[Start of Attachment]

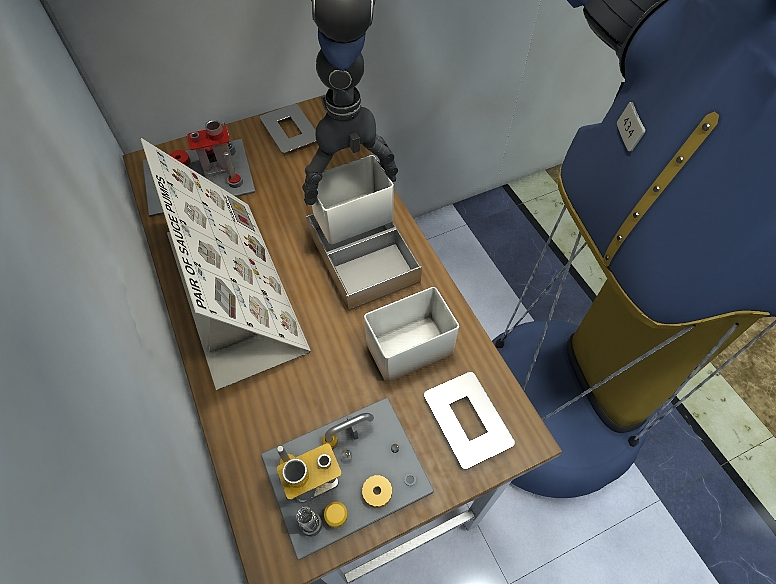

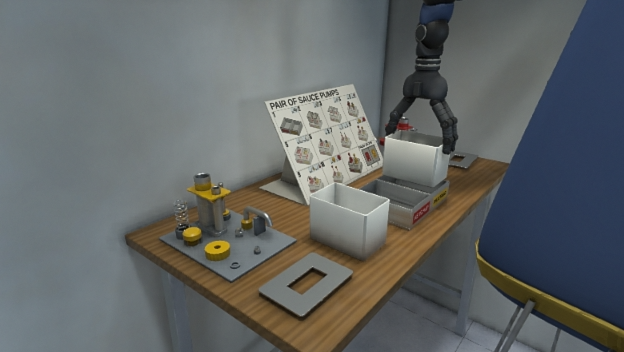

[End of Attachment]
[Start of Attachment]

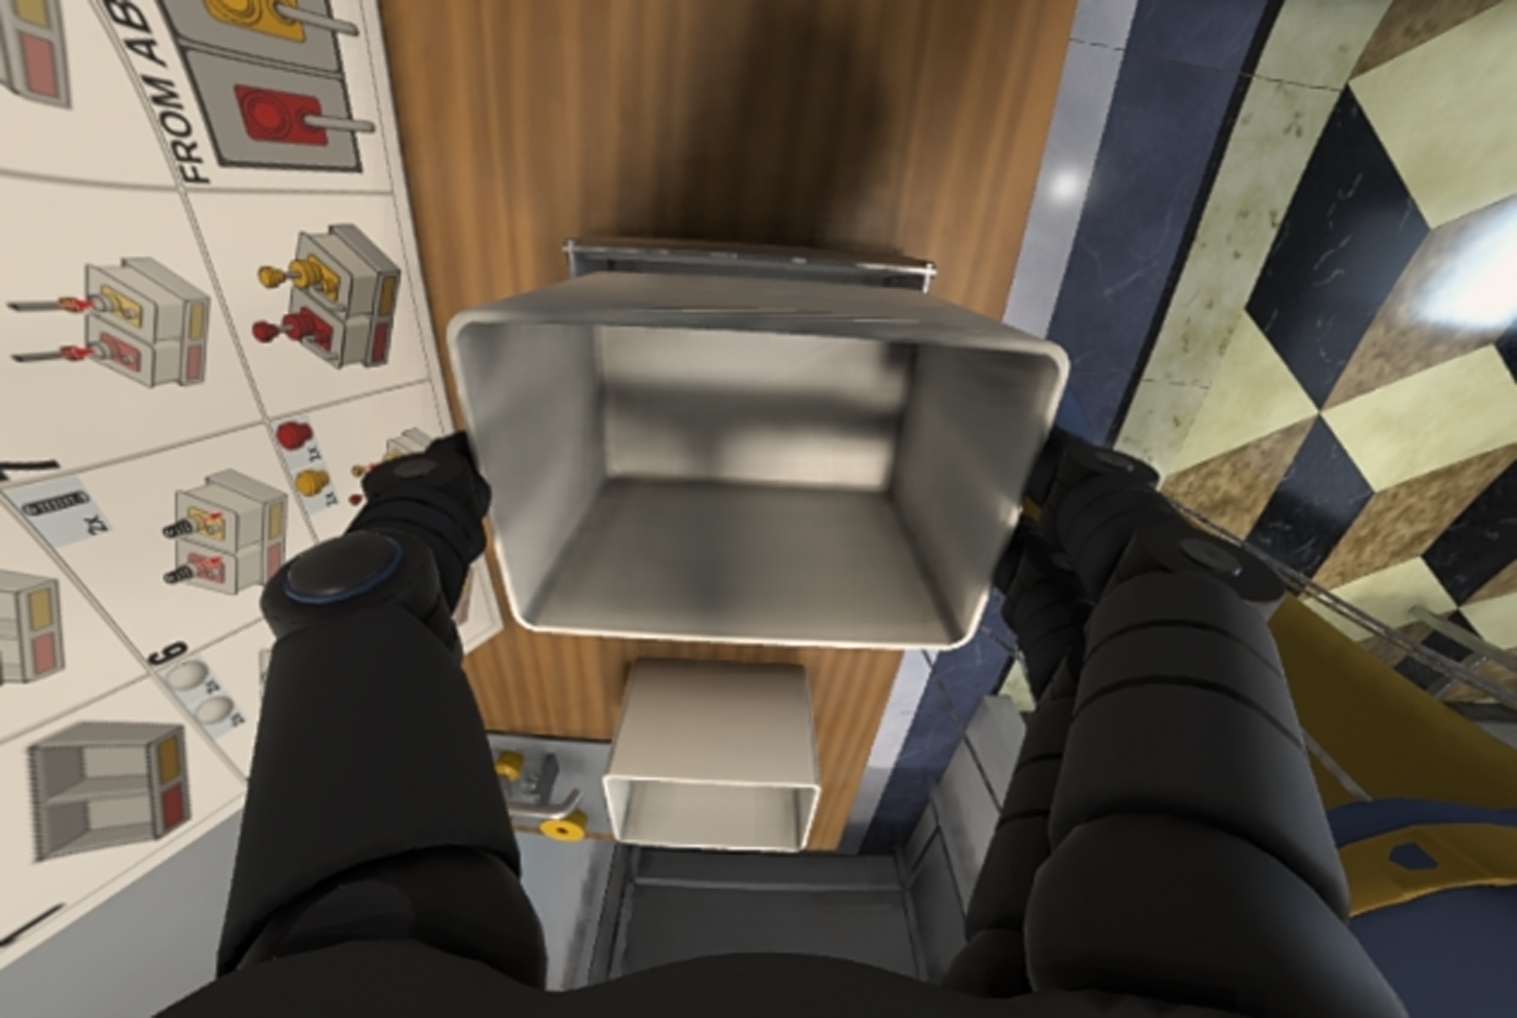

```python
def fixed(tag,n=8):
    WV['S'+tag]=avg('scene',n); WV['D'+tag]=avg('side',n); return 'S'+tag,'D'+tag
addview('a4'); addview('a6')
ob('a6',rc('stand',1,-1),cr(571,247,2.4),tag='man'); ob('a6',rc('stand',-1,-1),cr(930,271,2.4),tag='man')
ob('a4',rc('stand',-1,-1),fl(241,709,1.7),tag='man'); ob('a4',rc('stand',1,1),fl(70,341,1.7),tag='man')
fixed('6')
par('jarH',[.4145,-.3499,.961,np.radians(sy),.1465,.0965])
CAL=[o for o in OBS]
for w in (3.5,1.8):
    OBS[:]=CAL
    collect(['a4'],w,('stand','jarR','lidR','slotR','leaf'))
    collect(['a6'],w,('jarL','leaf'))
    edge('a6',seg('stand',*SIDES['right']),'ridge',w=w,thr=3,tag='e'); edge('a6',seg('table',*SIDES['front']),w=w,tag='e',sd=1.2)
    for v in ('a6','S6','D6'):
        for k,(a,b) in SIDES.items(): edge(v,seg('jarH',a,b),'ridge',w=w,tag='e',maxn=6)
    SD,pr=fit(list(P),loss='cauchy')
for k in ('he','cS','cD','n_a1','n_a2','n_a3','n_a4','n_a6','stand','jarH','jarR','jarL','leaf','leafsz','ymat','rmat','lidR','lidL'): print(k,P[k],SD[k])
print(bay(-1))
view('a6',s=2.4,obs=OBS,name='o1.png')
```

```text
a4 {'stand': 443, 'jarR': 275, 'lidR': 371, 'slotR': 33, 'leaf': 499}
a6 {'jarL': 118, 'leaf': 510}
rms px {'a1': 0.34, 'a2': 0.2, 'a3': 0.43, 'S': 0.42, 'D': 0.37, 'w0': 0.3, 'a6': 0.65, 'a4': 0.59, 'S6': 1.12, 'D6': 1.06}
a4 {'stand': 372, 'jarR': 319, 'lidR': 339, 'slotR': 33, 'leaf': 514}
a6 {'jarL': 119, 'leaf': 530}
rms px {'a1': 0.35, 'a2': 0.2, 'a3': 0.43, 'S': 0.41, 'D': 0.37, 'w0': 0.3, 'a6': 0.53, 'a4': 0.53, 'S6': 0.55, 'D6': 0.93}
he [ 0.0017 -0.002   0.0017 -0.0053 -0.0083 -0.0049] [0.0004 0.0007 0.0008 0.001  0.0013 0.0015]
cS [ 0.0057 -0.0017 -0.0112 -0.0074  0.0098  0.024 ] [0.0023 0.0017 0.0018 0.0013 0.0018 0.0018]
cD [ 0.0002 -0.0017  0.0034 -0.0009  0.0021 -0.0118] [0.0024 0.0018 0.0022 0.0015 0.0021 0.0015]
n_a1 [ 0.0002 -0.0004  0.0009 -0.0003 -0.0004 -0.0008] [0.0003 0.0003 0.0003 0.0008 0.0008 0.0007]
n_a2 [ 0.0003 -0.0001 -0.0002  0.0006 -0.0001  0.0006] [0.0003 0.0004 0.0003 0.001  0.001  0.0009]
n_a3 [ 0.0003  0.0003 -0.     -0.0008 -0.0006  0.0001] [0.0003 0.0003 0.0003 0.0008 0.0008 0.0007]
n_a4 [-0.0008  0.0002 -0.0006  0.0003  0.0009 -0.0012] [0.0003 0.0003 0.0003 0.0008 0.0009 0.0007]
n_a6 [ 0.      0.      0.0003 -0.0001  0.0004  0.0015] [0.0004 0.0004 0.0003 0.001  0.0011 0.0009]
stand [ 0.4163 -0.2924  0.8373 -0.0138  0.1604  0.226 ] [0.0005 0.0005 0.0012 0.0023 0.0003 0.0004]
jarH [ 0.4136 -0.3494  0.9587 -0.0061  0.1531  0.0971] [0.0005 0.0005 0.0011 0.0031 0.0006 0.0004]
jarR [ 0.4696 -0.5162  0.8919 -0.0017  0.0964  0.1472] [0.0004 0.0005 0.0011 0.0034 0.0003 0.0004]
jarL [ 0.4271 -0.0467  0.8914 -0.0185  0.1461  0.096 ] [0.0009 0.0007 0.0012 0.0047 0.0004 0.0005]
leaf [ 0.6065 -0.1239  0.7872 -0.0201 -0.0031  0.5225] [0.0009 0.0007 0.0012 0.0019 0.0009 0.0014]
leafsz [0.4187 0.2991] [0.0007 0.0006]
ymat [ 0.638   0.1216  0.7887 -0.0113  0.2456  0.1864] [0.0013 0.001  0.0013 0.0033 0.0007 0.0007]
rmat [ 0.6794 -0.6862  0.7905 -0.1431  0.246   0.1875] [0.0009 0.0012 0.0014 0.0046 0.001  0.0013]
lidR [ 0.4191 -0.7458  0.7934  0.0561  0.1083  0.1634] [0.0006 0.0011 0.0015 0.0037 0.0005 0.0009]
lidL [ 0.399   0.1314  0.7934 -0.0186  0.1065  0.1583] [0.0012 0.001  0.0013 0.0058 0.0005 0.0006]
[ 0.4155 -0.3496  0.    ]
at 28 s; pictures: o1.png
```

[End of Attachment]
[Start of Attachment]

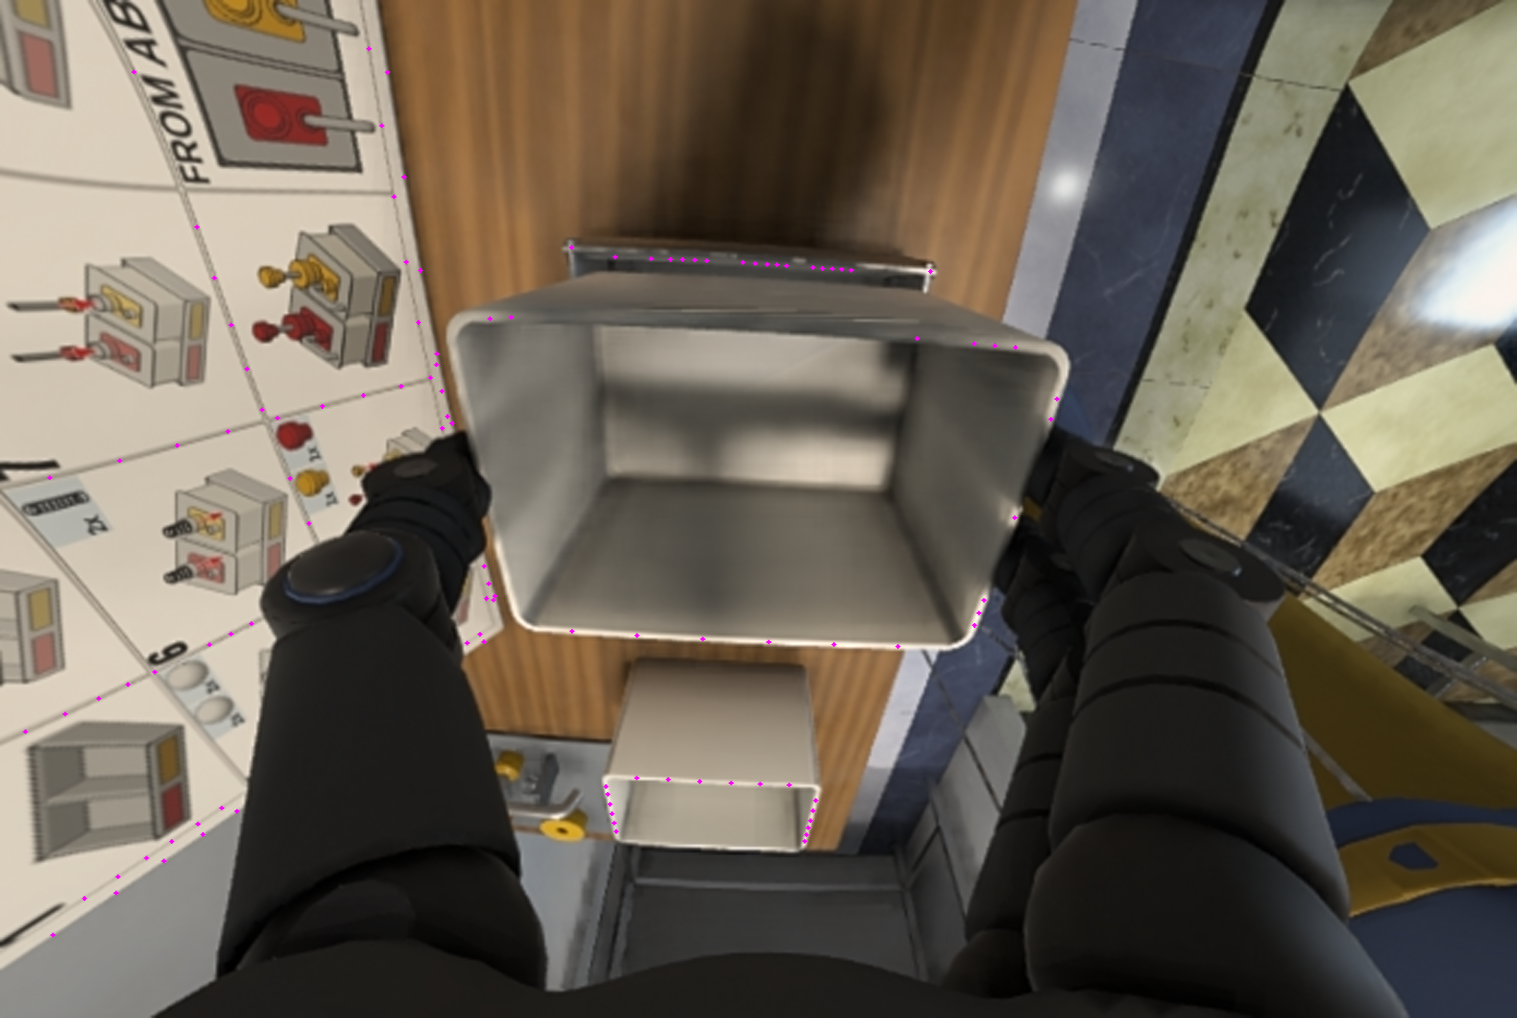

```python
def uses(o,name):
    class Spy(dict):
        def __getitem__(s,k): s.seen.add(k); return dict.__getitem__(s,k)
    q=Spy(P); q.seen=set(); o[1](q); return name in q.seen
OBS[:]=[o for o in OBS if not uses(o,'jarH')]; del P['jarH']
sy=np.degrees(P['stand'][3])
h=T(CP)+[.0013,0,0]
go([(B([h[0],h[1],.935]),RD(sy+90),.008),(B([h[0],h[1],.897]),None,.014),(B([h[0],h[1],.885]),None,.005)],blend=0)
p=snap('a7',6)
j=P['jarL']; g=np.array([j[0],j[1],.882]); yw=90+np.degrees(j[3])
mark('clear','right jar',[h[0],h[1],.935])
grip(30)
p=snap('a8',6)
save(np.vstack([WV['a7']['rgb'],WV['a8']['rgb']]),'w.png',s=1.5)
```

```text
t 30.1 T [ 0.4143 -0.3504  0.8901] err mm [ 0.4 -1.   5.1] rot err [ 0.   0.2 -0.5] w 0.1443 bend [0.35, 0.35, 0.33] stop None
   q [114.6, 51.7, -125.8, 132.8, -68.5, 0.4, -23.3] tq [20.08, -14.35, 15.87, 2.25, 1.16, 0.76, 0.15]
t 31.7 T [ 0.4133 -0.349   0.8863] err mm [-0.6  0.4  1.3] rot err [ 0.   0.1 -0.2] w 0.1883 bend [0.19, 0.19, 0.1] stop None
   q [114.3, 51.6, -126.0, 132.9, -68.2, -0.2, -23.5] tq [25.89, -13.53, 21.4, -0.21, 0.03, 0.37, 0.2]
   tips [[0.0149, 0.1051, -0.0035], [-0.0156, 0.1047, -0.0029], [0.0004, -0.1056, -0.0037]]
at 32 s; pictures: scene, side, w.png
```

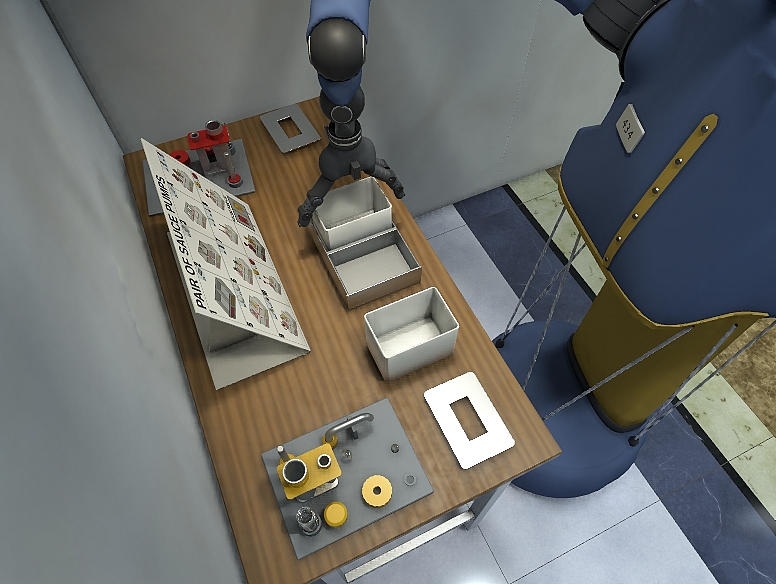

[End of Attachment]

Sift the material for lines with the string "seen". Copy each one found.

        def __getitem__(s,k): s.seen.add(k); return dict.__getitem__(s,k)
    q=Spy(P); q.seen=set(); o[1](q); return name in q.seen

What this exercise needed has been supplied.